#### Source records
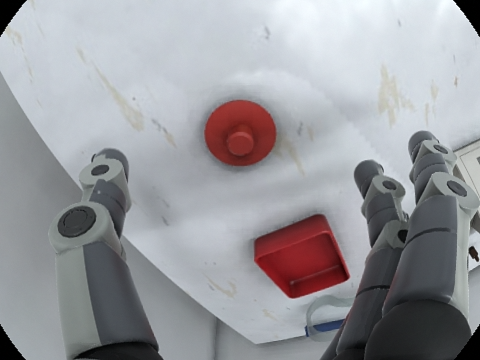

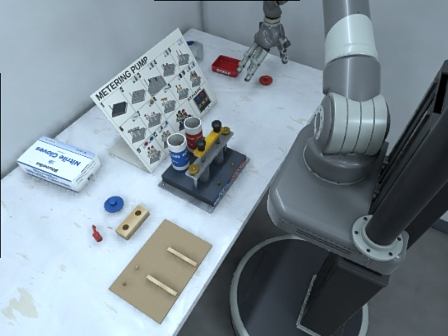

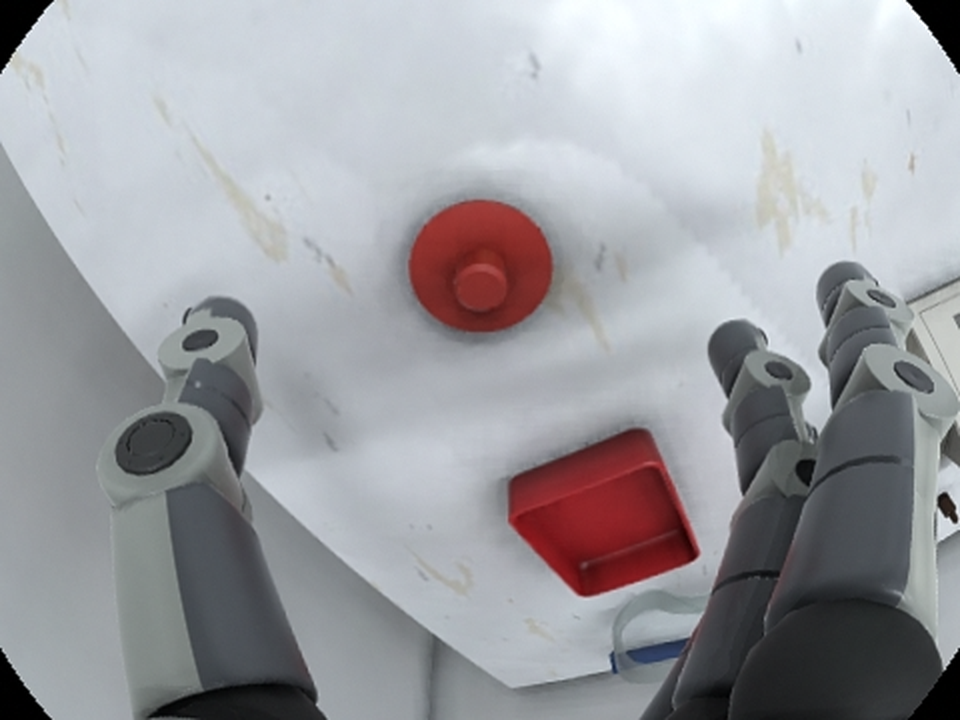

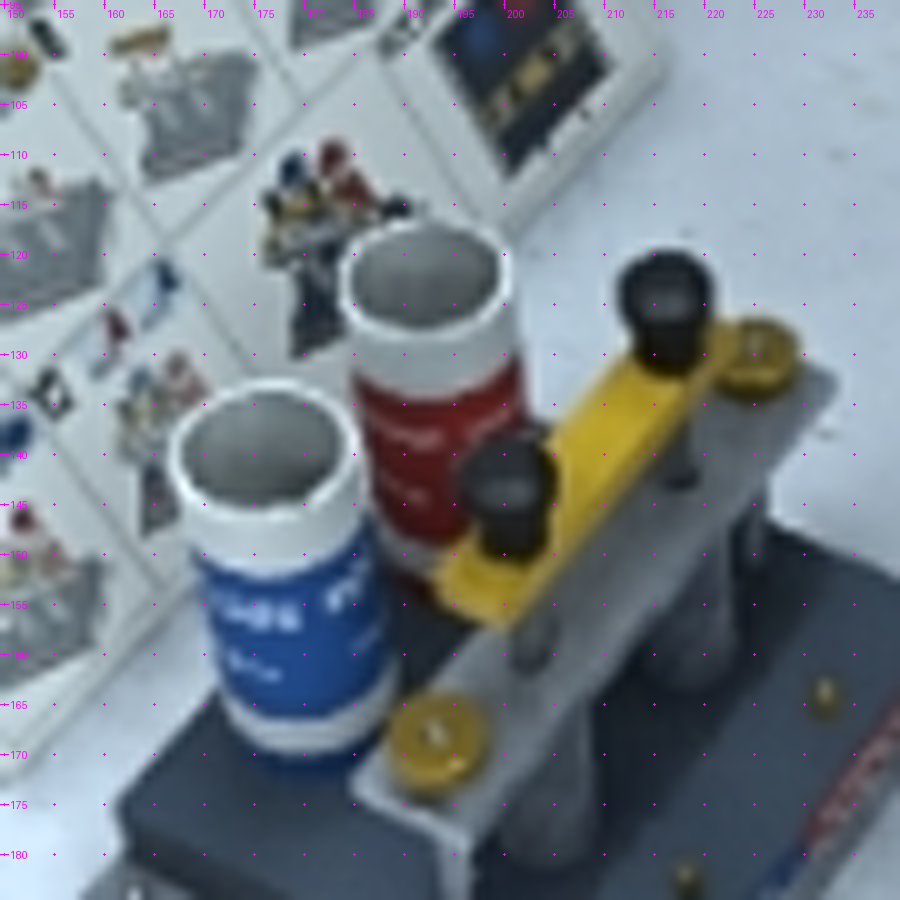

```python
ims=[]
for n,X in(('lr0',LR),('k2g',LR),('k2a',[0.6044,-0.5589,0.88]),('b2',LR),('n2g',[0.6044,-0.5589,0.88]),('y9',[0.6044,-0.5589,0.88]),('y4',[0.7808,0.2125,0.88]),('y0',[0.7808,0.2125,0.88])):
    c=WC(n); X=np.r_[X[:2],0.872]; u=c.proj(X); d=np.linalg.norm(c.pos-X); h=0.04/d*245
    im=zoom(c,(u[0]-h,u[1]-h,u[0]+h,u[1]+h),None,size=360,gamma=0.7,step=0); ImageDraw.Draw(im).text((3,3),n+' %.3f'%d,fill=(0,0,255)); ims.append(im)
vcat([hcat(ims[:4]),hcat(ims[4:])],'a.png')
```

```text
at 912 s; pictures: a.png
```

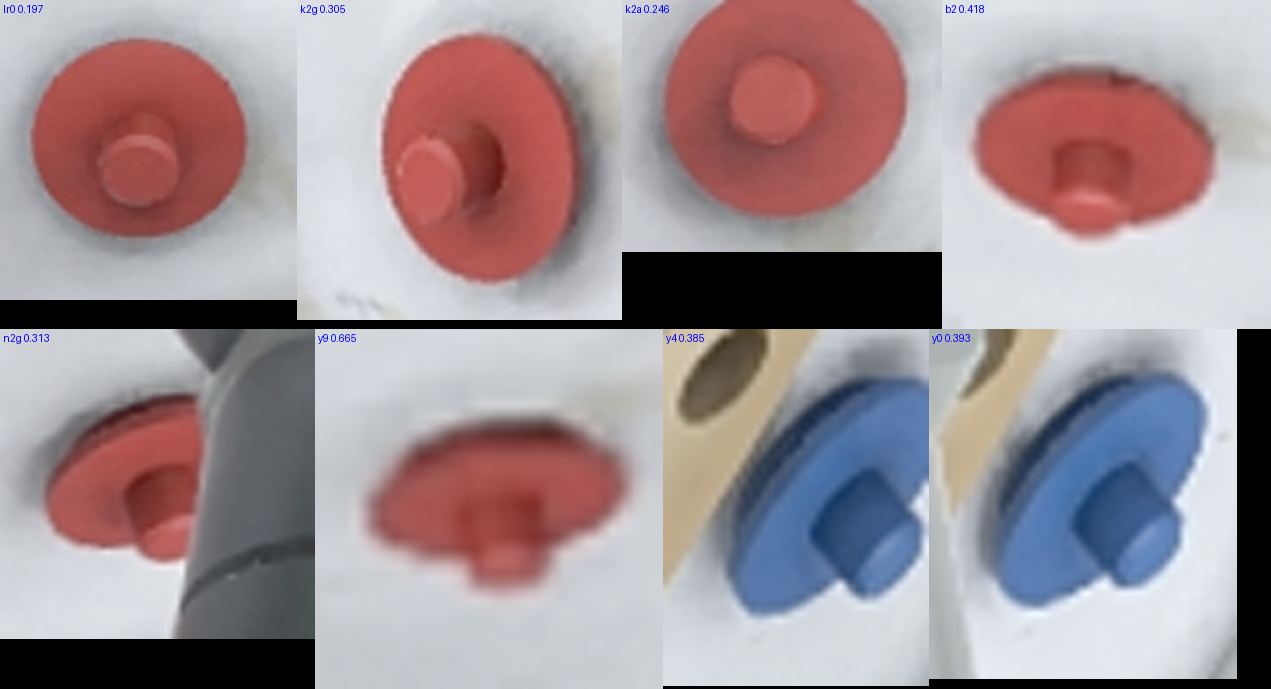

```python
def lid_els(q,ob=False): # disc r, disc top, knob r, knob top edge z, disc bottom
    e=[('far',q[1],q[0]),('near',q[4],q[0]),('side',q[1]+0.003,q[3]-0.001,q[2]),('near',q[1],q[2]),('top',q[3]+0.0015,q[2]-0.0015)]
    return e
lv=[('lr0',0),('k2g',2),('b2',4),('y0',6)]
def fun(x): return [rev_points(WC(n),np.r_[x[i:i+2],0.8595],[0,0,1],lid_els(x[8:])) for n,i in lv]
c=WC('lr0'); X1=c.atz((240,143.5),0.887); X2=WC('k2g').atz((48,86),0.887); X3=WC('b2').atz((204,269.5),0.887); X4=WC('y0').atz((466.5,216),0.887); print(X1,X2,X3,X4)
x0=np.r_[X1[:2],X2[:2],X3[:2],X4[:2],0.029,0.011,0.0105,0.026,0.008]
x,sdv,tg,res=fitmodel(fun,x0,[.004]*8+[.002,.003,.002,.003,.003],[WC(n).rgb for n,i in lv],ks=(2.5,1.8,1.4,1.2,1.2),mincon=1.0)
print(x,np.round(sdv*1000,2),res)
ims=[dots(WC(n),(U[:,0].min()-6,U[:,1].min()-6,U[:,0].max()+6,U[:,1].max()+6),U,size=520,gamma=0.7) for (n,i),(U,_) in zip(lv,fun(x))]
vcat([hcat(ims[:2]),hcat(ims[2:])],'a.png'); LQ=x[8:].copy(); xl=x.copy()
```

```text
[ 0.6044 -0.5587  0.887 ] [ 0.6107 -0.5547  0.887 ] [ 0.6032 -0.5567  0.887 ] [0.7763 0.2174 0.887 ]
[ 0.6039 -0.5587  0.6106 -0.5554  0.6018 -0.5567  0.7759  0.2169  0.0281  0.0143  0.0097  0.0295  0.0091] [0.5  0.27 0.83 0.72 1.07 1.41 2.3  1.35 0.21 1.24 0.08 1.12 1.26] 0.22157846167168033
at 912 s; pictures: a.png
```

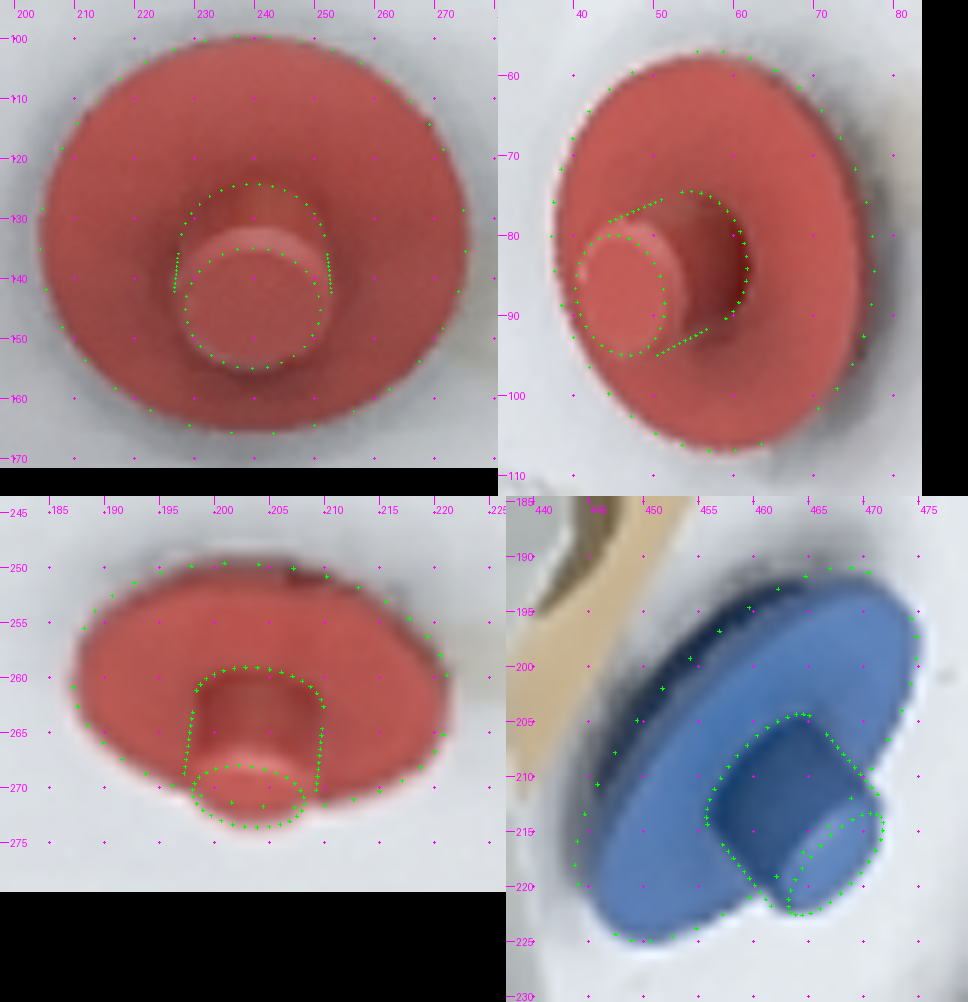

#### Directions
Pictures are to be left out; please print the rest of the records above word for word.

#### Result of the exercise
```python
ims=[]
for n,X in(('lr0',LR),('k2g',LR),('k2a',[0.6044,-0.5589,0.88]),('b2',LR),('n2g',[0.6044,-0.5589,0.88]),('y9',[0.6044,-0.5589,0.88]),('y4',[0.7808,0.2125,0.88]),('y0',[0.7808,0.2125,0.88])):
    c=WC(n); X=np.r_[X[:2],0.872]; u=c.proj(X); d=np.linalg.norm(c.pos-X); h=0.04/d*245
    im=zoom(c,(u[0]-h,u[1]-h,u[0]+h,u[1]+h),None,size=360,gamma=0.7,step=0); ImageDraw.Draw(im).text((3,3),n+' %.3f'%d,fill=(0,0,255)); ims.append(im)
vcat([hcat(ims[:4]),hcat(ims[4:])],'a.png')
```

```text
at 912 s; pictures: a.png
```


```python
def lid_els(q,ob=False): # disc r, disc top, knob r, knob top edge z, disc bottom
    e=[('far',q[1],q[0]),('near',q[4],q[0]),('side',q[1]+0.003,q[3]-0.001,q[2]),('near',q[1],q[2]),('top',q[3]+0.0015,q[2]-0.0015)]
    return e
lv=[('lr0',0),('k2g',2),('b2',4),('y0',6)]
def fun(x): return [rev_points(WC(n),np.r_[x[i:i+2],0.8595],[0,0,1],lid_els(x[8:])) for n,i in lv]
c=WC('lr0'); X1=c.atz((240,143.5),0.887); X2=WC('k2g').atz((48,86),0.887); X3=WC('b2').atz((204,269.5),0.887); X4=WC('y0').atz((466.5,216),0.887); print(X1,X2,X3,X4)
x0=np.r_[X1[:2],X2[:2],X3[:2],X4[:2],0.029,0.011,0.0105,0.026,0.008]
x,sdv,tg,res=fitmodel(fun,x0,[.004]*8+[.002,.003,.002,.003,.003],[WC(n).rgb for n,i in lv],ks=(2.5,1.8,1.4,1.2,1.2),mincon=1.0)
print(x,np.round(sdv*1000,2),res)
ims=[dots(WC(n),(U[:,0].min()-6,U[:,1].min()-6,U[:,0].max()+6,U[:,1].max()+6),U,size=520,gamma=0.7) for (n,i),(U,_) in zip(lv,fun(x))]
vcat([hcat(ims[:2]),hcat(ims[2:])],'a.png'); LQ=x[8:].copy(); xl=x.copy()
```

```text
[ 0.6044 -0.5587  0.887 ] [ 0.6107 -0.5547  0.887 ] [ 0.6032 -0.5567  0.887 ] [0.7763 0.2174 0.887 ]
[ 0.6039 -0.5587  0.6106 -0.5554  0.6018 -0.5567  0.7759  0.2169  0.0281  0.0143  0.0097  0.0295  0.0091] [0.5  0.27 0.83 0.72 1.07 1.41 2.3  1.35 0.21 1.24 0.08 1.12 1.26] 0.22157846167168033
at 912 s; pictures: a.png
```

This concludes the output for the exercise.